The knuckleball is a most frustrating pitch to master. (Not that there’s anything wrong with that! If it were easy, you wouldn’t be boosting your value so substantially by becoming a pro at it.) Developing a knuckleball that spins only one quarter or one half of a rotation on an unstoppable journey between your hand and the catcher’s glove is an incredibly tough thing to do.
What this means is that if you’re not already expert when you show up on our campus, the first knuckleballs you throw are gonna be lousy.
Lousy how? Too much rotation, yes. Also too little flutter. Or too little velocity. Or too little accuracy. Gird thyself; it’s going to happen. Just accept it and accept, too, the inevitable plateaus in your training, even the occasional regression. Know that you’re on a journey. Pay attention to what needs work; do what you need to do to improve; be relentless. And cultivate calm. Focus on one pitch, right now.

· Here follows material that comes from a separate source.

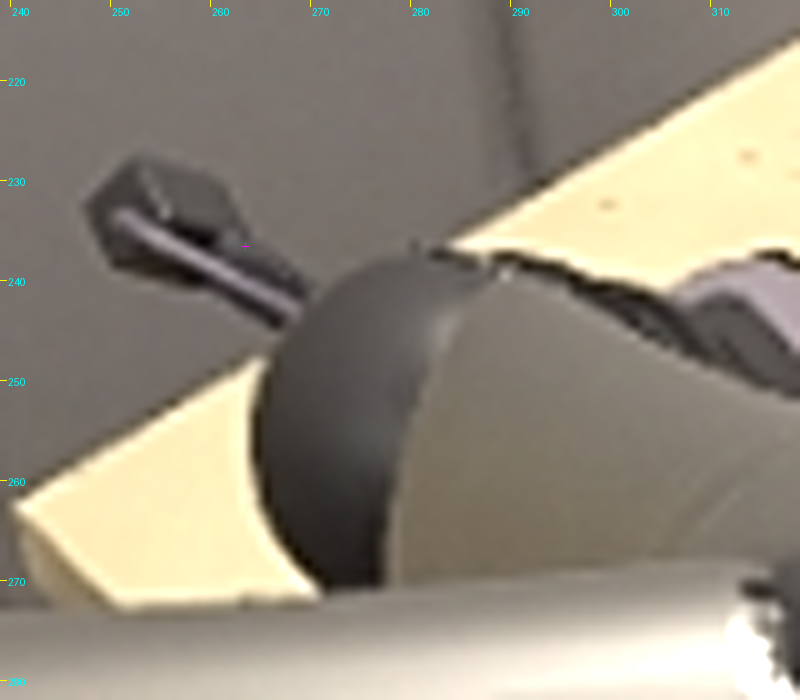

Repeat. Repeat. Repeat. With every focused repetition that you perform during a practice session at the International Knuckleball Academy, your brain increases the strength of the signals that instruct your body to execute the desired motion effectively and efficiently. At first the signaling is weak. Over time it strengthens. Finally, you have your knuckleball. But to achieve that result, you must focus on the process, not the result of any individual pitch. That’s especially true in the early days of your training.
If you continue to perform each repetition in a calm, sound, focused manner, you will eventually be able to deliver a low-spin knuckleball fluidly, effortlessly, consistently. If you fret about every fumble, though, you’ll become just one more victim of the knuckleball instead.
Especially in the early days of your training, you want to be judging your performance not by how much your knuckleball spins, but by how fully you are immersing yourself in the IKA’s training protocols. Give 100% of yourself during our drills, strive to achieve proper throwing mechanics and a proper release point, attend carefully to the feedback we give you, and you will improve. Get lazy or let yourself be flooded by petty frustrations, and you’re bound to flounder.
Results?
Sure. You care about your results. We do too. Your first big result: the ability to consistently pitch a perfect knuckleball, a result of a lot of conscientious hard work. Once you can consistently pitch that perfect knuckleball, you’ll get another big result: you’ll consistently strike out professional baseball players, including those at the top of their game. Giving you a third big result: an opportunity for career advancement you didn’t have before.
But you don’t want to focus on any problems, progress, or prospects in the moment that you are chucking that knuck. You want to focus only on the pitch itself. The knuckleball you’re unleashing right now. You want to be wholly absorbed by the process that throwing an effective knuckleball requires.
Execute. One pitch. Right now. With all of your mind and body focused on just that one thing. Do that, and the results will take care of themselves.